Volatile shares make life tricky for newcomers
VOLATILITY in shares this year has left experienced investors dizzy so spare a thought for newcomers.
New investors have rushed into stocks during the pandemic – online broker nabtrade reports a 360 per cent jump in new accounts – and investment professionals are concerned bad decisions will hurt them.
Behavioural economics specialist Ted Richards, from online investment group Six Park, said the concern was that “people are jumping in blindly without any form of strategy”.
“Remember no one has a crystal ball, so your investments need to be diversified to protect against the level of uncertainty in the future,” he said.
The Australian Securities and Investments Commission recently warned of the dangers of trying to time the market in periods of volatility, amid a large increase in trading activity by small investors.
ASIC said people chasing quick profits by playing the market over the short term had traditionally performed poorly.
Some new investors ask the wrong questions, such as:
1. What’s a great stock to buy?
One stock is not an investment strategy. It’s a gamble. “People are looking for hot stock tips from friends and neighbours,” Mr Richards said.
“Often they’re investing in businesses they know very little about. This type of approach is more like throwing darts blindfolded than investing.”
MBA Financial Strategists director Darren James said initial hopes of a quick COVID-19 market rebound had faded.
2. Is it too risky now?
There is always risk in stocks, and Mr James said the risk was arguably lower after markets had fallen.
“Some people were going to put money in prior to COVID hitting, but now they have stopped,” he said.
“You could argue there was greater risk back then because the market had been going so well for so long.” 3. Has the market reached the bottom?

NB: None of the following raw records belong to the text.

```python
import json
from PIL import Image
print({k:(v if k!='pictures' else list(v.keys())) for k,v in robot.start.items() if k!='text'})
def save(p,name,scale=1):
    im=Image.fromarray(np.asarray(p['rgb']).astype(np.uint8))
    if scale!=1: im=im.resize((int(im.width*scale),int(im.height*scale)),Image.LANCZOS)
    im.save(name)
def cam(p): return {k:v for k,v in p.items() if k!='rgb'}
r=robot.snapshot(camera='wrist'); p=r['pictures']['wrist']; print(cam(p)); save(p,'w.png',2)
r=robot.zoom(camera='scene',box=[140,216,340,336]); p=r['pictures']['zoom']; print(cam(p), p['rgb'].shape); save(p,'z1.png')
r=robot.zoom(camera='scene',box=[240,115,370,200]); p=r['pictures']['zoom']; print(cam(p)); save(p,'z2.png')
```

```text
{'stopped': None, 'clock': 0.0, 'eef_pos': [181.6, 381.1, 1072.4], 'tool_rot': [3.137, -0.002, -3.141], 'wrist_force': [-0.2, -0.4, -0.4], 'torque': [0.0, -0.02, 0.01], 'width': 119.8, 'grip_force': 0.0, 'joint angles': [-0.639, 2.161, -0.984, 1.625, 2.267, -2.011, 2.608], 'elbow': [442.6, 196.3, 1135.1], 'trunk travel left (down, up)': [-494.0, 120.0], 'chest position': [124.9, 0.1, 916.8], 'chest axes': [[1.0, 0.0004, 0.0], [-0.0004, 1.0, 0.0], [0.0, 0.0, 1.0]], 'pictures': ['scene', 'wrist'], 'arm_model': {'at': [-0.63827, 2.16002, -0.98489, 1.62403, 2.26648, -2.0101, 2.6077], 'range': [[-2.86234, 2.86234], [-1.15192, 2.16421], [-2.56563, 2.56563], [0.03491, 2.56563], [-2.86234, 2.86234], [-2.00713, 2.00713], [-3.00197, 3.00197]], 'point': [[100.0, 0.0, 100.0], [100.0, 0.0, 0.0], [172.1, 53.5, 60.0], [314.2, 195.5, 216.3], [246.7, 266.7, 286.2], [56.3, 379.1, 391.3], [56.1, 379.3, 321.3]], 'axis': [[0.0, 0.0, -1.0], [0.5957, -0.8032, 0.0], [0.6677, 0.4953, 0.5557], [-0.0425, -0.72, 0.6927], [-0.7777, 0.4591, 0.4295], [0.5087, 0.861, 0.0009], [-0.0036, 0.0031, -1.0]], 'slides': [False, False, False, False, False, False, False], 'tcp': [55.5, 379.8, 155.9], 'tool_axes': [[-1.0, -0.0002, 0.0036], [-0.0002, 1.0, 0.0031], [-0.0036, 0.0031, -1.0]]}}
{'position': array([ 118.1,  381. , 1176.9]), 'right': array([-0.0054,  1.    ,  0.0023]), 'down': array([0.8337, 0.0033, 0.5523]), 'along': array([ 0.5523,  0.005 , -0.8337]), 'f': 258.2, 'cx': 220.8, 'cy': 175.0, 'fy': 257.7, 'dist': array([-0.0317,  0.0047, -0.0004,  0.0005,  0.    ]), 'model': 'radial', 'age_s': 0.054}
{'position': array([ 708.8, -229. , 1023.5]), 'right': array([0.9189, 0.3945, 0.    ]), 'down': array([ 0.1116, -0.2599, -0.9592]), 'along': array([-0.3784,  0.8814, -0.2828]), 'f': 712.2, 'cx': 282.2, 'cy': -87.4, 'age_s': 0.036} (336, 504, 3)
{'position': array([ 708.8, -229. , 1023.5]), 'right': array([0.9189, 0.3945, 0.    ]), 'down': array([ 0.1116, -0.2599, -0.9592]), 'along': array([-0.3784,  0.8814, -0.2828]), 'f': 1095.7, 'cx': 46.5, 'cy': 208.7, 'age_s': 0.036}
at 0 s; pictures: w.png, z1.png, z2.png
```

“You are never going to get it right in terms of trying to pick it,” Mr James said. “If you have a long-term view, regardless of when you get in, you are getting a better price than 12 months ago.” He said some investors had switched from shares to cash during the recent plunge and now wondered whether they should get back in.
“It’s often harder to pick when to get back in,” Mr James said. “You are not doing this for the returns you get today – you are doing this for the returns in five years.”
Mr Richards said that rather than ask about specific stocks or timing, new investors should think about their investment time frame, their ability to sleep at night if stocks fell hard, longer-term goals, and how to diversify through index funds.